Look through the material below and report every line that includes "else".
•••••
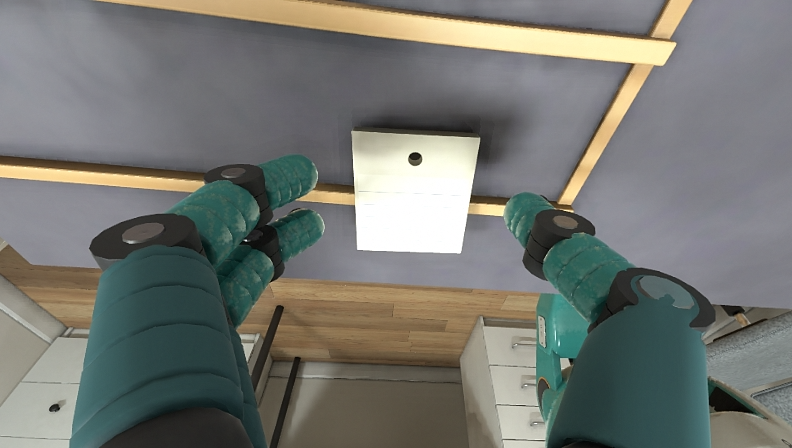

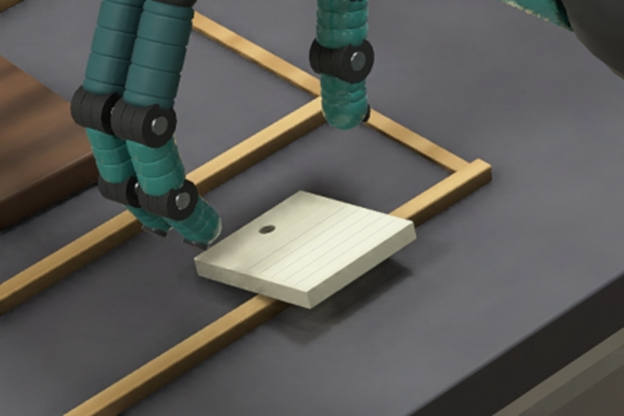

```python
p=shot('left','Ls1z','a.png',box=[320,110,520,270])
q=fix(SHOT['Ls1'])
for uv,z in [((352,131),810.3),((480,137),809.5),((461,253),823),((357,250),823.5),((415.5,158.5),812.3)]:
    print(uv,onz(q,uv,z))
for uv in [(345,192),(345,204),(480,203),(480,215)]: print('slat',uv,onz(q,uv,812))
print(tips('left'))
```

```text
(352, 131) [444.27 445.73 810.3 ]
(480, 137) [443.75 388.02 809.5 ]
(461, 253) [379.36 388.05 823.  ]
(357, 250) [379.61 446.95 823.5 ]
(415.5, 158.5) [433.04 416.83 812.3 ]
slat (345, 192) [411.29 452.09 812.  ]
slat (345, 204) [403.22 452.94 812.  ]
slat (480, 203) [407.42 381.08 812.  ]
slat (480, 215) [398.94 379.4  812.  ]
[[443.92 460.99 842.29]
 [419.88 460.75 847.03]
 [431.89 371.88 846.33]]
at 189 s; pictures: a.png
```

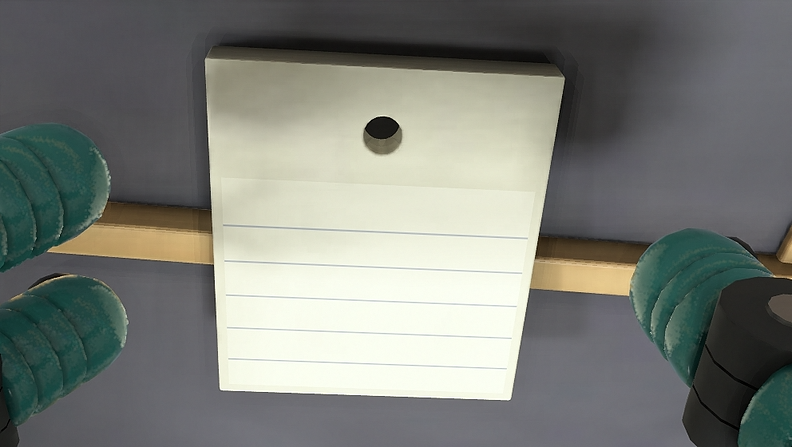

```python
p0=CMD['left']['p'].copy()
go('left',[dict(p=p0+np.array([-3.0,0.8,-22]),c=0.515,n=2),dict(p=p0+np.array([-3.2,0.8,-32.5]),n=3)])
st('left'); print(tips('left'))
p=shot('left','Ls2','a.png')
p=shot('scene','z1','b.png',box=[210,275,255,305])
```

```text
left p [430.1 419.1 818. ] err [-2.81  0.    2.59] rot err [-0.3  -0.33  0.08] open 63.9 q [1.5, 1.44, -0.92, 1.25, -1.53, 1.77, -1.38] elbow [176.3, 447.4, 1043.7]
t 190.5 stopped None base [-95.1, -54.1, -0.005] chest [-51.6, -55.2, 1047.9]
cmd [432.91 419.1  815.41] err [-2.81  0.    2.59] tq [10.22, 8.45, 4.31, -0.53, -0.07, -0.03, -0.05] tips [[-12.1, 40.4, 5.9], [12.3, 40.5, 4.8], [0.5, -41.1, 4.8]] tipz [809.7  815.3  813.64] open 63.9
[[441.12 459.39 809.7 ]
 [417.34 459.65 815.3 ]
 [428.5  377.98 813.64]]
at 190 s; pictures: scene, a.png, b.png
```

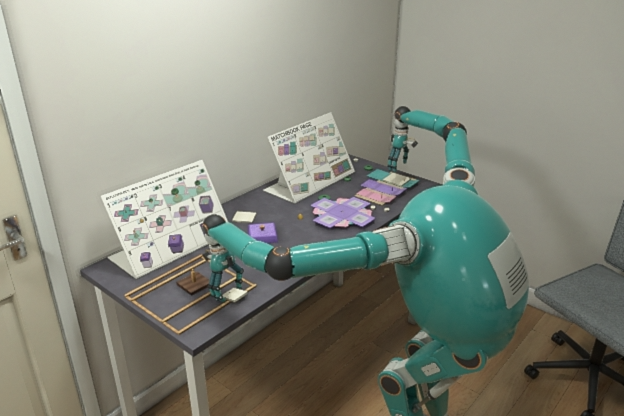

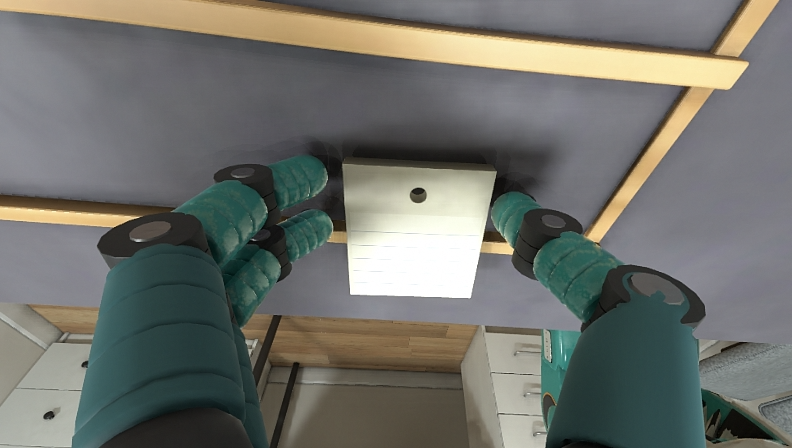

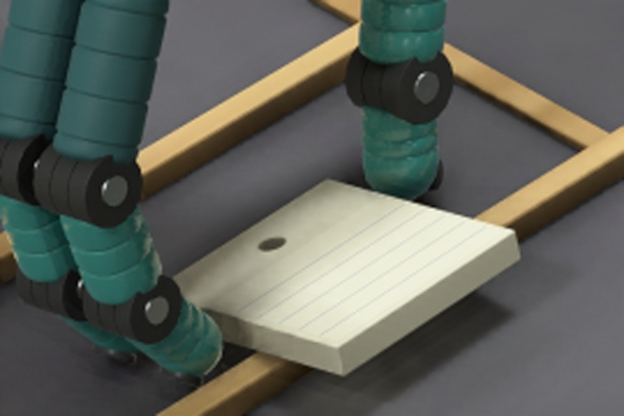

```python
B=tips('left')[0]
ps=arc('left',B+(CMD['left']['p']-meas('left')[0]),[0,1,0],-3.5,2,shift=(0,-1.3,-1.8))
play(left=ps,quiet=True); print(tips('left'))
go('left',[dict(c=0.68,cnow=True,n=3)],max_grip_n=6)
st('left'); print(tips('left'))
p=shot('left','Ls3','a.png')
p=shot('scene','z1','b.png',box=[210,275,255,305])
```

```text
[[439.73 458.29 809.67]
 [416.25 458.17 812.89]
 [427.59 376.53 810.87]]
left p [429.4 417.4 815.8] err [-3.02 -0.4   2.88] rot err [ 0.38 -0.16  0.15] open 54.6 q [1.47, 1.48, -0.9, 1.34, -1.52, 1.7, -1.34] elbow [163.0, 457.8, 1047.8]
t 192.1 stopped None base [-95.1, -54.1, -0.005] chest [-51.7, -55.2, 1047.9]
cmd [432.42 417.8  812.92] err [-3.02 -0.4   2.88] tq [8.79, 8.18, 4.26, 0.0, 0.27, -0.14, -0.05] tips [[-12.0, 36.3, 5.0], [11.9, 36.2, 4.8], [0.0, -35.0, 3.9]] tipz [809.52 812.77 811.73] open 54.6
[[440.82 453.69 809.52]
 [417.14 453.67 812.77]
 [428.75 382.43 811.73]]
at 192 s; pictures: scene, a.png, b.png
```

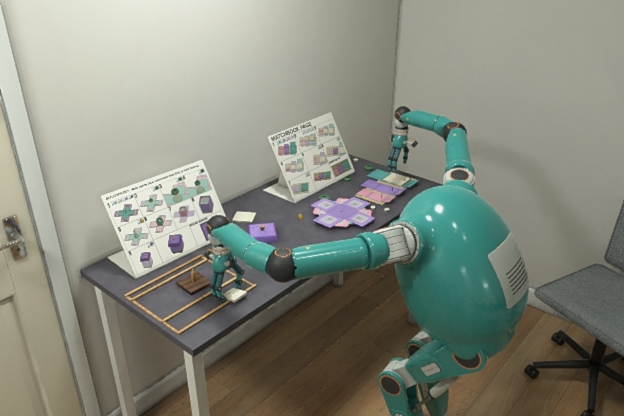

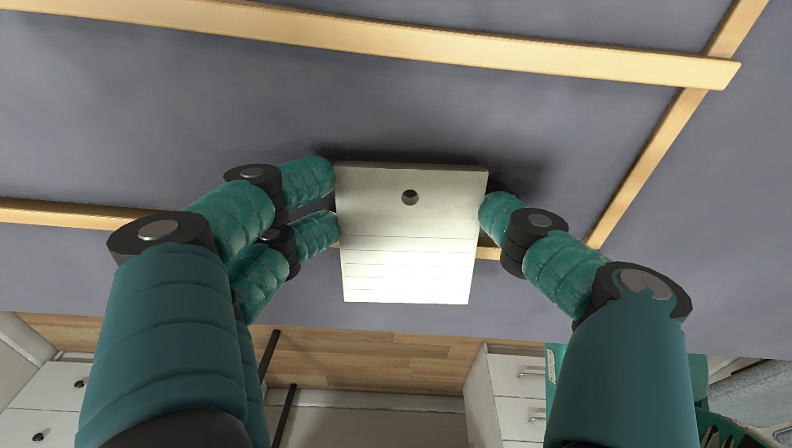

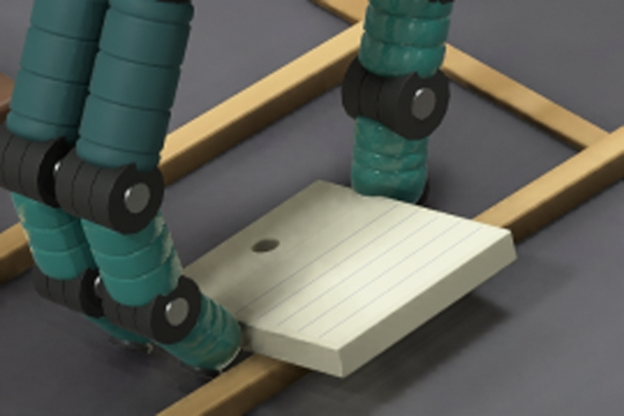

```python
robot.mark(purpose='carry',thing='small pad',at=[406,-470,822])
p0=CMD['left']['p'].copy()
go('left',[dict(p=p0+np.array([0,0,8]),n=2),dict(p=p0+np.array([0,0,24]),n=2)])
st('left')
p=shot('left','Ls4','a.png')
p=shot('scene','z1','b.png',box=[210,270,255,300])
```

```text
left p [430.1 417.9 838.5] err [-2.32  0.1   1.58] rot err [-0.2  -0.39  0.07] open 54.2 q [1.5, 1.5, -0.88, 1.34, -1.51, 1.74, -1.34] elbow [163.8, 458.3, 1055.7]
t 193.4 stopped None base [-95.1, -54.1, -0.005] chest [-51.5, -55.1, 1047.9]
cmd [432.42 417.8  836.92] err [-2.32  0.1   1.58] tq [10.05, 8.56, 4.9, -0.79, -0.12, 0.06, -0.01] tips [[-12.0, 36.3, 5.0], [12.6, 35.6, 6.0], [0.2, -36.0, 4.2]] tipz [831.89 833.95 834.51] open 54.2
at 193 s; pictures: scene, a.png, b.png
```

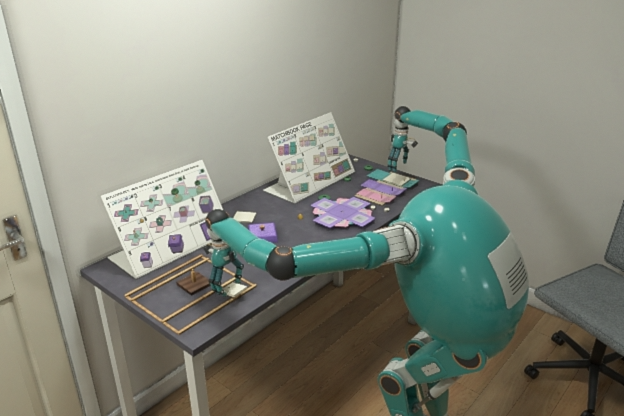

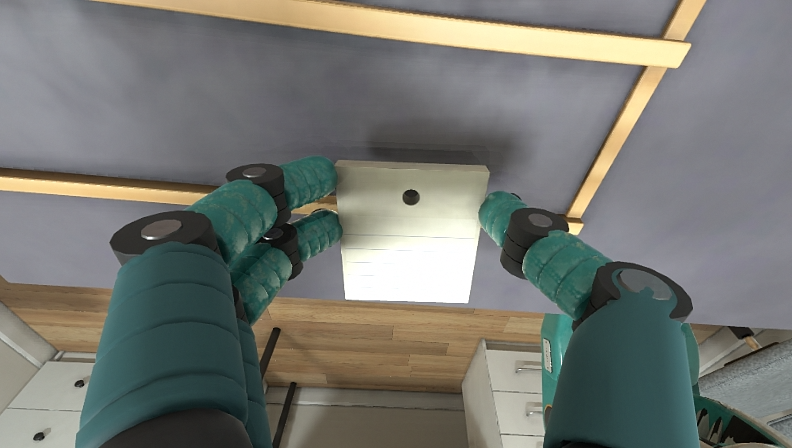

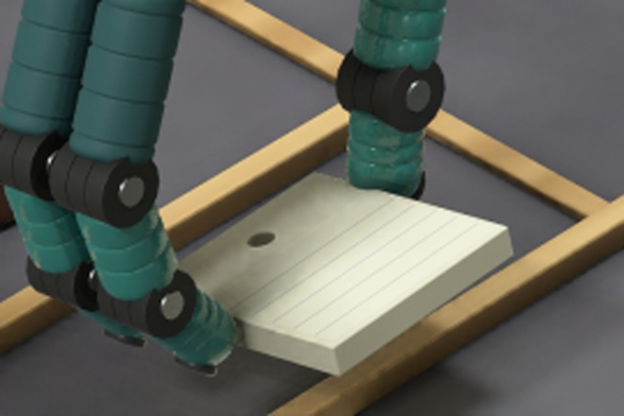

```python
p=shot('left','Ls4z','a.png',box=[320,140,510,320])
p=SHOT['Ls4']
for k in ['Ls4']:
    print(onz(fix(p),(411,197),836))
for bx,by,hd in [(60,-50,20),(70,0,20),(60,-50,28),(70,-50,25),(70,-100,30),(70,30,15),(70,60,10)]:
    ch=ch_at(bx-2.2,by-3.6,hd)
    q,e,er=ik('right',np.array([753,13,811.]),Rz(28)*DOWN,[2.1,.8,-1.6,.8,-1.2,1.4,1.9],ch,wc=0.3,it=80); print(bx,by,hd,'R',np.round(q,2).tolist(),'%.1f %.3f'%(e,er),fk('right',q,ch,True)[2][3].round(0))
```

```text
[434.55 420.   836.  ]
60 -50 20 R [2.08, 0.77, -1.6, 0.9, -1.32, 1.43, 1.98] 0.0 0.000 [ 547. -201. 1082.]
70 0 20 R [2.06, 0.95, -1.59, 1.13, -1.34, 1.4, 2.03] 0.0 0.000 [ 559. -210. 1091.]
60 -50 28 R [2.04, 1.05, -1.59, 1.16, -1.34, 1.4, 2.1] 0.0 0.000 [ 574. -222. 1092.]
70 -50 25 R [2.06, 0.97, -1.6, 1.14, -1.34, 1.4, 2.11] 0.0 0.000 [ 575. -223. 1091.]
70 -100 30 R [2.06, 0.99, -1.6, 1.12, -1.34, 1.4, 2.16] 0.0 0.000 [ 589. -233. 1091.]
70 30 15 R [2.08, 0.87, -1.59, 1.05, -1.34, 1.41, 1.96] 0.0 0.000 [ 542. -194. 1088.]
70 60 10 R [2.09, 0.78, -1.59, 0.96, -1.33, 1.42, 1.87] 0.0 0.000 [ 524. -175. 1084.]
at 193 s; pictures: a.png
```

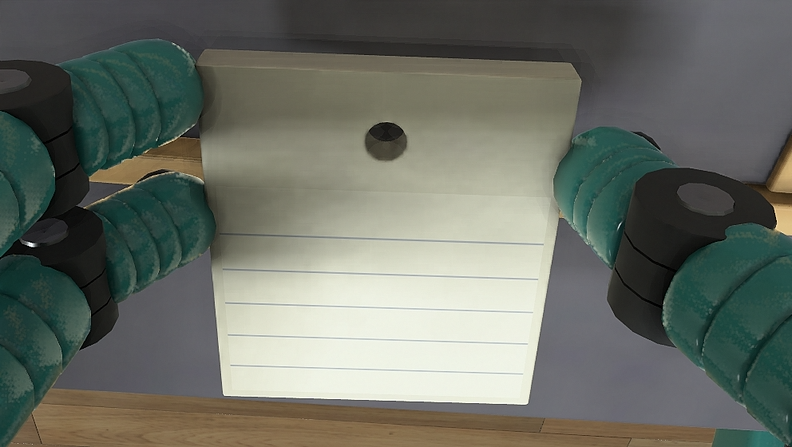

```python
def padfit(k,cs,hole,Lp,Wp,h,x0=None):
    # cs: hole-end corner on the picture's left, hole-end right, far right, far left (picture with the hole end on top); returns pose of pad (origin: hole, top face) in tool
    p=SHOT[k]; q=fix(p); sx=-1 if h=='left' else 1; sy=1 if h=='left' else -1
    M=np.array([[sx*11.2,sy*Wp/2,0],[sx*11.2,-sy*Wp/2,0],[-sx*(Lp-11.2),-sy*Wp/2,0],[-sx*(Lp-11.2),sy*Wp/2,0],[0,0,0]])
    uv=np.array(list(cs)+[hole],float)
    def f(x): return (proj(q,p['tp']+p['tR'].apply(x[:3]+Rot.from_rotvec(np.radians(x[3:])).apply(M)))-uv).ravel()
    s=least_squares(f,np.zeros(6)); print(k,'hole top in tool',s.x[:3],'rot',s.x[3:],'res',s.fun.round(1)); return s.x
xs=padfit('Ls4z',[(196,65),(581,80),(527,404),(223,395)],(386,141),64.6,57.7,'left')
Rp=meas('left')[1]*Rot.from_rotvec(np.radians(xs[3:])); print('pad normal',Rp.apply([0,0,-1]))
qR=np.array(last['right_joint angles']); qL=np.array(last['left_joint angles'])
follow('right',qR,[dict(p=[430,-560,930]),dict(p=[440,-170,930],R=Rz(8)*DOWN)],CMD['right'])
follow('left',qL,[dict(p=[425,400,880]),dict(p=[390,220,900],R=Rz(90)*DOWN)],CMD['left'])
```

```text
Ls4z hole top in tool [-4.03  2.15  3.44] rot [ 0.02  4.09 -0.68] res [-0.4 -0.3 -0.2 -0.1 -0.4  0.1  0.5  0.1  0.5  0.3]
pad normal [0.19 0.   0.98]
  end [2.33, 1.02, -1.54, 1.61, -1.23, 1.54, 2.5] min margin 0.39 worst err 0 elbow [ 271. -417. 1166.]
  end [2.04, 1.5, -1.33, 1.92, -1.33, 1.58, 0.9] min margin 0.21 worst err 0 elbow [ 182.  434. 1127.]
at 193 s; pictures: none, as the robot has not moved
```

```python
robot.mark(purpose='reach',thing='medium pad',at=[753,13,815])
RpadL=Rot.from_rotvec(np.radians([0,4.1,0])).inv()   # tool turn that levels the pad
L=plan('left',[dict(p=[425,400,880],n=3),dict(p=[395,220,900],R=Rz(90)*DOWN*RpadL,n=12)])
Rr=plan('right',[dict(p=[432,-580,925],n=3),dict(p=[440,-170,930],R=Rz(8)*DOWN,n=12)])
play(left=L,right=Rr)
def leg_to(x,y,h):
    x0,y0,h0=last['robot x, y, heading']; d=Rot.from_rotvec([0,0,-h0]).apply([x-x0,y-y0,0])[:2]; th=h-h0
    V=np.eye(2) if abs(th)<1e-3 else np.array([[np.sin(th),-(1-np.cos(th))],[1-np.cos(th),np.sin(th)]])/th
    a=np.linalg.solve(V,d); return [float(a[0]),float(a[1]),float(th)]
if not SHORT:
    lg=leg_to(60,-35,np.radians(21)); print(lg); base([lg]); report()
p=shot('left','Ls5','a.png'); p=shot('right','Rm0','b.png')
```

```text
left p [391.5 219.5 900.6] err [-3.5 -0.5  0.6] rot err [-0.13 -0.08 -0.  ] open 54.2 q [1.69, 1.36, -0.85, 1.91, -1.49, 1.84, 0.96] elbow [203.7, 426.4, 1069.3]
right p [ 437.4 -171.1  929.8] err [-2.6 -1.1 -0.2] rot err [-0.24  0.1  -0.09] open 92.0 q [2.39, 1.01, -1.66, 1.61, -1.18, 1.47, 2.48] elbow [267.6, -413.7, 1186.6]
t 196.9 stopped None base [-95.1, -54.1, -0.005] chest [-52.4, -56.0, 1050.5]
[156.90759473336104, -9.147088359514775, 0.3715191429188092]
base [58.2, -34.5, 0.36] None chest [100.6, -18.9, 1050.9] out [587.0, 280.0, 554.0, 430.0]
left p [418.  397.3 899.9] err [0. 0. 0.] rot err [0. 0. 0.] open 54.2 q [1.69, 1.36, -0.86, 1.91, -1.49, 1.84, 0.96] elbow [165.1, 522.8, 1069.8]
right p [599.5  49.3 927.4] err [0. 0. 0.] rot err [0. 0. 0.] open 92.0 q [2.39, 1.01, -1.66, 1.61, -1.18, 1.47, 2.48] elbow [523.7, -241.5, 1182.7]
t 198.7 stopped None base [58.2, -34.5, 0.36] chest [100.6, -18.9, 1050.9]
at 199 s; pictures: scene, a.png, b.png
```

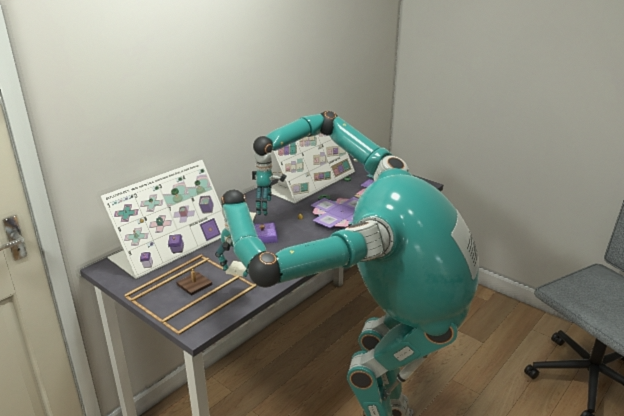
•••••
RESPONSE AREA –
    p=SHOT[k]; q=fix(p); sx=-1 if h=='left' else 1; sy=1 if h=='left' else -1
    V=np.eye(2) if abs(th)<1e-3 else np.array([[np.sin(th),-(1-np.cos(th))],[1-np.cos(th),np.sin(th)]])/th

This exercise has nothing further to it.